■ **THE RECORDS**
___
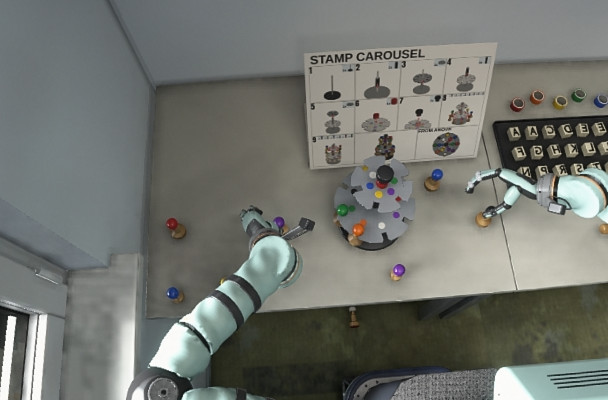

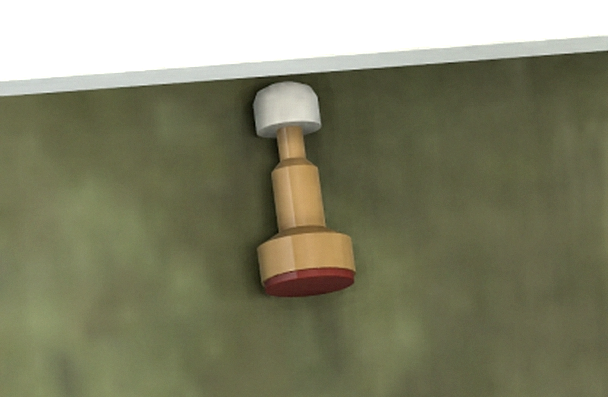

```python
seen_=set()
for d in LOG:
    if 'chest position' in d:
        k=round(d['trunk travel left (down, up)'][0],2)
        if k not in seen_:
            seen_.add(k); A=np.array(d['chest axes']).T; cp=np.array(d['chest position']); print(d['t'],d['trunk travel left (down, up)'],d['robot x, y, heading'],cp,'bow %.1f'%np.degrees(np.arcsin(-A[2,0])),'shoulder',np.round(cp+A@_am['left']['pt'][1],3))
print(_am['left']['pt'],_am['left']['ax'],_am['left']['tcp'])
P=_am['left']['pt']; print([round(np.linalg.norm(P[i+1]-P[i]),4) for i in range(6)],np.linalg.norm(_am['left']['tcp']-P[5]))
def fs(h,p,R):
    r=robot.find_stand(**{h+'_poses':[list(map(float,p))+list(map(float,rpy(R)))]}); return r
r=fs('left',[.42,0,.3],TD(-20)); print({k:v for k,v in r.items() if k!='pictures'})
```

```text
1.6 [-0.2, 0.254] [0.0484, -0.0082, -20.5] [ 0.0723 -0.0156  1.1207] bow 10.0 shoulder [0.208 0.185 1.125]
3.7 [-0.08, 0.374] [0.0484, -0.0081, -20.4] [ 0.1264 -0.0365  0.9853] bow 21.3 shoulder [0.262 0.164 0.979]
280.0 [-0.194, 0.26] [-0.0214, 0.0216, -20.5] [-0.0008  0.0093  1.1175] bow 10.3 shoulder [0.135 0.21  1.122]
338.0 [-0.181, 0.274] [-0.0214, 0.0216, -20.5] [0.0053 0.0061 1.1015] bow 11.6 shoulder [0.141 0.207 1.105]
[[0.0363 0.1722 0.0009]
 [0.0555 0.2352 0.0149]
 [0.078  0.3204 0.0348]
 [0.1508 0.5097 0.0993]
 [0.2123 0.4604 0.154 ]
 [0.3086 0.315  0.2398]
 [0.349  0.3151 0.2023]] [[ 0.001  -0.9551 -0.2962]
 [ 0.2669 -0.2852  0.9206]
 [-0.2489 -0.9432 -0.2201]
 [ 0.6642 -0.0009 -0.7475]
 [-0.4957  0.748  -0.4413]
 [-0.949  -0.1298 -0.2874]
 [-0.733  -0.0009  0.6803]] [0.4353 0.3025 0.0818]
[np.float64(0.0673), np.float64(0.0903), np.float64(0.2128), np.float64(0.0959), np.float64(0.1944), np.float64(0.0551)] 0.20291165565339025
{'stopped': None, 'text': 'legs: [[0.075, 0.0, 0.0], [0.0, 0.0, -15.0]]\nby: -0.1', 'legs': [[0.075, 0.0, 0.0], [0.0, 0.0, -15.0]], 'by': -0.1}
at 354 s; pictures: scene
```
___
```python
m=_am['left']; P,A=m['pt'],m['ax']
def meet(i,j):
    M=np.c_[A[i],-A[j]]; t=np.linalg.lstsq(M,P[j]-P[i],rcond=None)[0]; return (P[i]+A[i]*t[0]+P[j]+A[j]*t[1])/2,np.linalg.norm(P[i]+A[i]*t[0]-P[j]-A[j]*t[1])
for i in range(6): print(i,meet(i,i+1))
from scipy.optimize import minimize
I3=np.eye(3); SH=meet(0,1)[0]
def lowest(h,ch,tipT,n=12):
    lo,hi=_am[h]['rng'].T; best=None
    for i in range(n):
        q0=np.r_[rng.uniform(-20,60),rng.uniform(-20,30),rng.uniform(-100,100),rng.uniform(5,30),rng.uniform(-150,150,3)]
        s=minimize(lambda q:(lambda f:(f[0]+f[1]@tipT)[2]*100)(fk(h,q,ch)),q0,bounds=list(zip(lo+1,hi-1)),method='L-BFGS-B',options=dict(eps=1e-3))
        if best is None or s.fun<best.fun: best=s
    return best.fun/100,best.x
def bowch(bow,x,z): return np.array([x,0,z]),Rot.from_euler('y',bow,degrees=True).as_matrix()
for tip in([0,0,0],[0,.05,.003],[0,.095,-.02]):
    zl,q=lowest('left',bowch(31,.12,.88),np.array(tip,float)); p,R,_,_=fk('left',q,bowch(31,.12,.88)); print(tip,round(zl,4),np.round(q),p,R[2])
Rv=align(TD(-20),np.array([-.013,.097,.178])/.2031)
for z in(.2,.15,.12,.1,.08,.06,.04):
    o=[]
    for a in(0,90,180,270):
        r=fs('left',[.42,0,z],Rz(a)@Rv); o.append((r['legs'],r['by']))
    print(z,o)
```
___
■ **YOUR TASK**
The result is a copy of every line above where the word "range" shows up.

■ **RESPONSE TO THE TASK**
P=_am['left']['pt']; print([round(np.linalg.norm(P[i+1]-P[i]),4) for i in range(6)],np.linalg.norm(_am['left']['tcp']-P[5]))
for i in range(6): print(i,meet(i,i+1))
    for i in range(n):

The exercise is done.